Debut novelist Moody found an account written by Matilda “Tillie” Pierce—a teenager who lived in Gettysburg, Pennsylvania, when the famous Civil War battle changed the good citizens’ lives forever—and ran with it. In this novel, Tillie comes from a good, God-fearing, staunchly abolitionist family, and she, her parents, her sister, Maggie, and a butcher’s apprentice named Sam live together; her two brothers, James and William, have gone off to war. First ragtag Confederates, bent on terror and pillage, come to town; then the Union cavalry rides to the rescue, followed by the infantry, who are met by a full complement of Confederates. Then comes the full panoply of the three awful days of the Battle of Gettysburg (July 1-3, 1863), the bloodiest clash of the war. When Gettysburg first seems threatened, Tillie goes with a neighbor and her daughters to Jacob Weikert’s farm outside town, which is thought to be safer. But then Yankees commandeer the place, turning it into a field hospital.

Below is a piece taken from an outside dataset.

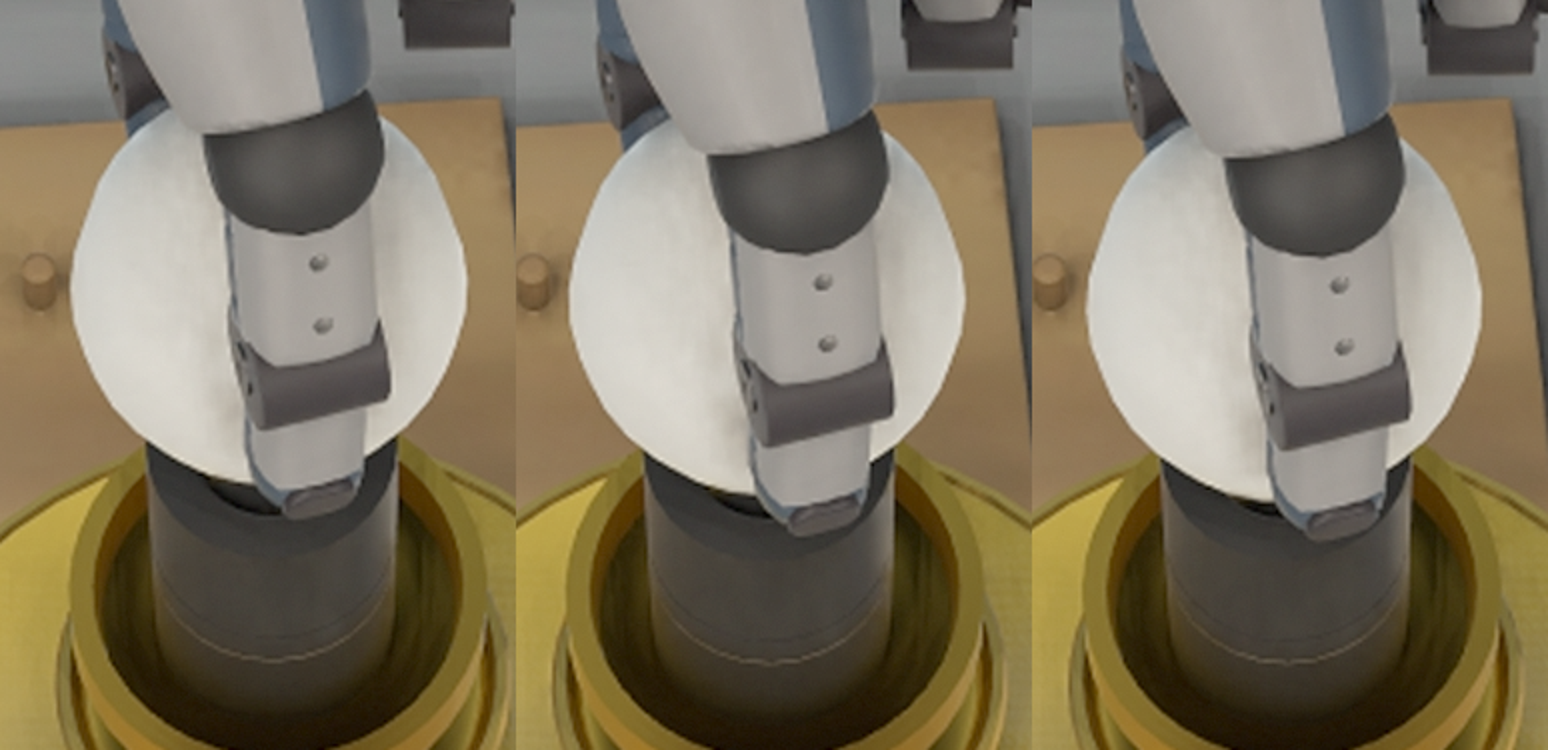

Here Tillie distinguishes herself, as she’s pressed into service as a nurse, even assisting with amputations. However, Weikert’s farm has been effectively destroyed by Union soldiers, and he doesn’t take it kindly. There’s as much turmoil within Tillie as without; specifically, she wonders how the God she’s been taught to worship could allow this carnage. Moody knows the value of detail and pacing and knows how to set a scene and build drama, as when Weikert is challenged to give up a pump handle that he hid out of spite or when his daughter returns home to find her furniture out in the street as part of a barricade. Details such as military maneuvers, weapons, and medical treatments appear to be historically accurate, as do the language, attitudes, and mores of townspeople in 19th-century America. Although this novel will appeal to adults as well, it’s sure to grab teenagers’ imaginations and teach them not just facts, but greater truths.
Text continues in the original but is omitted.